What would settle it
Human re-labeling of the same 3,000 prompts that reverses the observed ranking between the fine-tuned encoder and the linear multilabel model on set-level metrics or on constrained utility.
Figures
read the original abstract
Tool and agent routing from natural-language prompts is naturally a set-valued prediction problem: a single query may require multiple agents, while over-selection increases execution cost. The benchmark introduced here is derived from WildChat and contains 3,000 prompts over a fixed 12-agent catalog, with AI-assisted heuristic labels under a fixed schema and controlled rebalancing for multi-label evaluation. The evaluation protocol combines set-level metrics (Precision, Recall, F1, Jaccard, and Exact Match), latency, an execution-oriented capability-coverage simulation, and a constrained weighted-routing setting based on ordinal agent-cost tiers. Compared methods include nearest-neighbor matching, linear multilabel classification, dependency-aware baselines, a fine-tuned encoder, deterministic weighted post-scoring via Weighted Agent Routing (WAR), and a zero-shot LLM baseline. Results show that supervised routers substantially outperform nearest-neighbor and zero-shot LLM routing. The fine-tuned encoder achieves the strongest unconstrained set accuracy, while the linear multilabel model provides the strongest practical baseline. In the constrained setting, the weighted routing layer improves utility when applied on top of strong supervised scorers, with the largest gain observed for Encoder+WAR. Overall, the benchmark and evaluation protocol support reproducible study of accuracy-cost trade-offs in fixed-catalog multi-agent routing.
Editorial analysis
A structured set of objections, weighed in public.
Referee Report
Summary. The manuscript introduces a benchmark for multi-agent routing as a set-valued prediction task, derived from WildChat with 3,000 prompts over a fixed 12-agent catalog. Labels are produced via AI-assisted heuristics under a fixed schema with controlled rebalancing. It evaluates nearest-neighbor matching, linear multilabel classification, dependency-aware baselines, a fine-tuned encoder, deterministic Weighted Agent Routing (WAR), and zero-shot LLM routing using set-level metrics (Precision/Recall/F1/Jaccard/Exact Match), latency, capability-coverage simulation, and a constrained weighted-routing setting. Claims include that supervised routers substantially outperform nearest-neighbor and zero-shot baselines, with the fine-tuned encoder strongest on unconstrained set accuracy, the linear model strongest as a practical baseline, and WAR improving utility on top of supervised scorers (largest gain for Encoder+WAR).
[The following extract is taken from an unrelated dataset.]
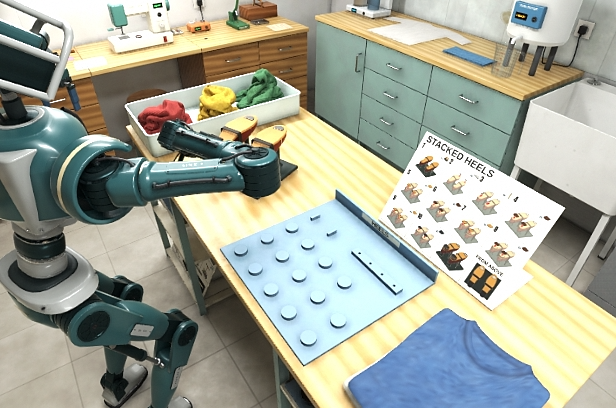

Significance. If the labels are shown to be reliable, the work supplies a reproducible benchmark and cost-aware evaluation protocol for fixed-catalog multi-agent routing, including an execution-oriented simulation and ordinal cost tiers that could support future accuracy-cost studies.
major comments (1)
- [Benchmark construction and labeling procedure (as described in the abstract)] The central empirical claims (supervised routers outperforming baselines on set accuracy and constrained utility) rest on labels generated by AI-assisted heuristics under a fixed 12-agent schema followed by controlled rebalancing. No description of human validation, inter-annotator agreement, or sensitivity analysis to the labeling procedure is provided; any systematic bias in agent assignment would propagate to all reported metrics (Precision/Recall/F1, capability-coverage, and WAR utility gains) and undermine the comparative results.
minor comments (2)
- [Abstract] The abstract reports comparative outcomes without any numerical values, error bars, dataset statistics, or label-distribution details, which reduces the ability to gauge effect sizes from the summary alone.
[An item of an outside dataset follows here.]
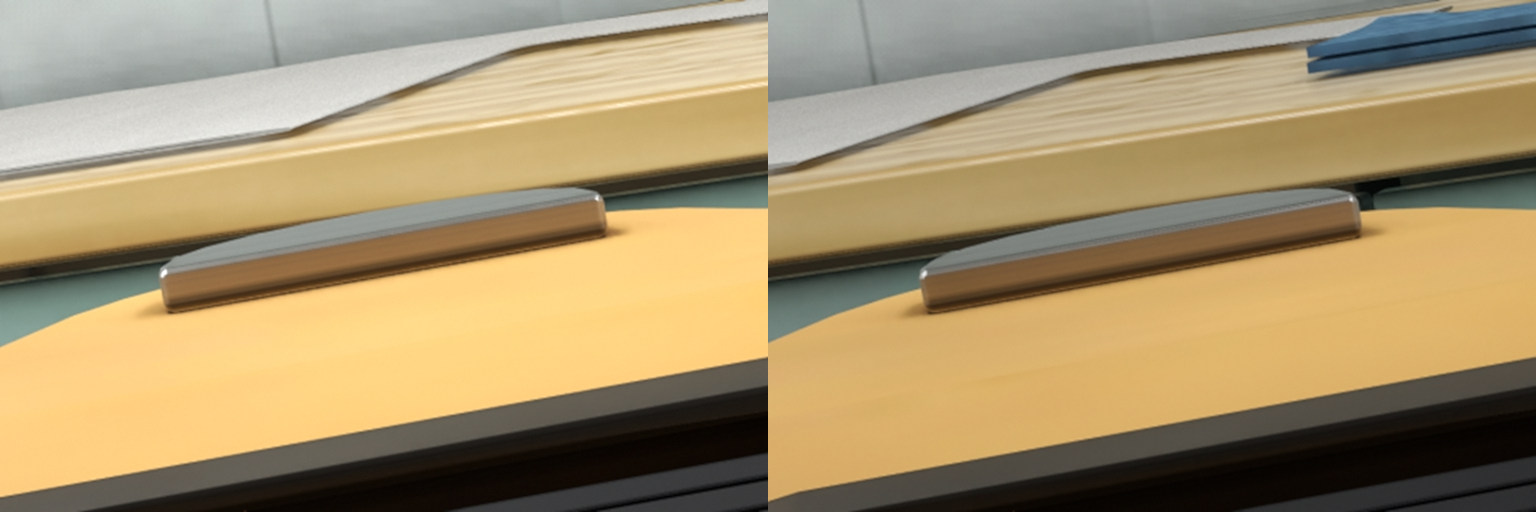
- [Benchmark construction (as described in the abstract)] The description of how the 12-agent schema and rebalancing interact with prompt distribution is not elaborated, leaving unclear whether certain agents are over- or under-represented in the final label sets.
Simulated Author's Rebuttal
We thank the referee for the constructive feedback on the labeling procedure. We address the concern below and will revise the manuscript to strengthen the benchmark's validation.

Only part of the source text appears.